Jenny picked up a smooth, grey stone and tossed it with all of his strength. It landed on the water with a loud thud, and the concentric rings spread out, marring the immaculate surface for a moment before fading away.
Carol simply knelt, her fingers brushing the mud where her dress had been. She didn’t cry. The tears had all been spent. She felt a strange, unsettling peace. This wasn’t a place of death. It was a place of keeping.
“She’s with him,” Jenny said, her voice finally calm. It wasn’t a question. Carol nodded, looking out at the deep, dark water. “Where the water waits,” she said softly.
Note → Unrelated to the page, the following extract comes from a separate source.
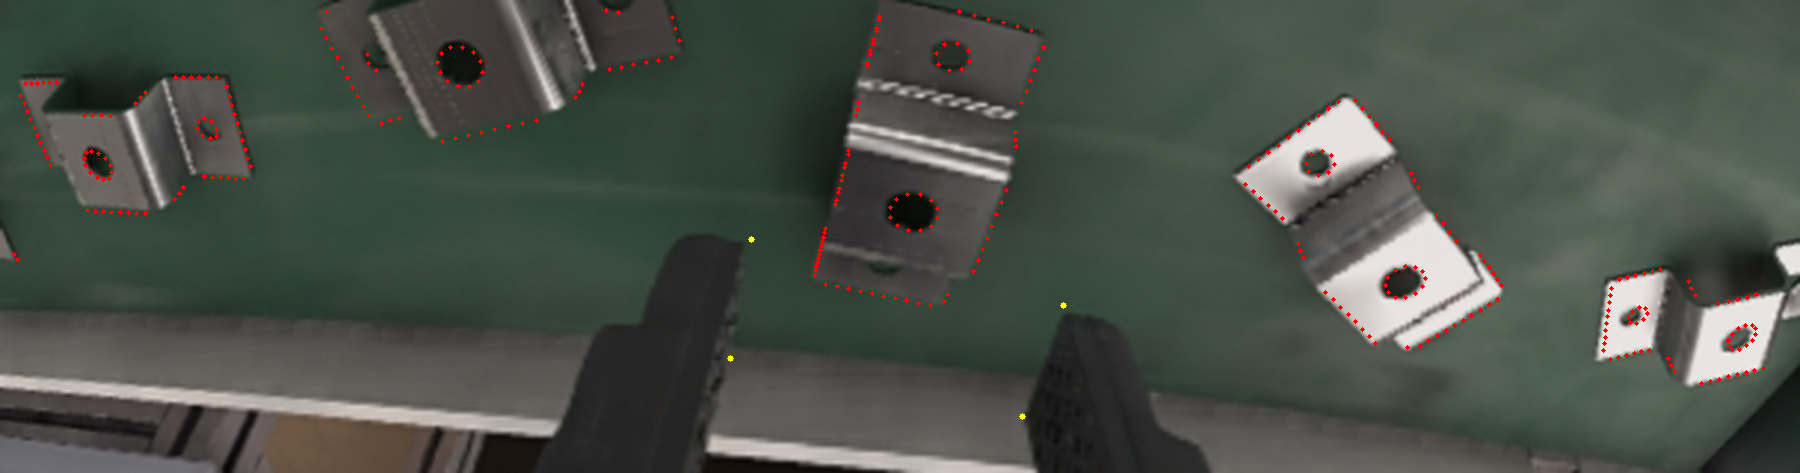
They turned and headed back to the jeep, leaving the lake's solitude behind. They had a new, dreadful map to read, one with a large, empty area in the centre where their mother used to be. However, they were their mother's daughters. She'd taught them to be strong. She had shown them how to love, even when it hurt. And as they drove down the hill, back into the bustling, vibrant world, they were unable to shake the conviction that some loves were so deep, so enormous, that not even death could contain them. They just returned to the element from which they originated, held in the patient, timeless memory of the depths.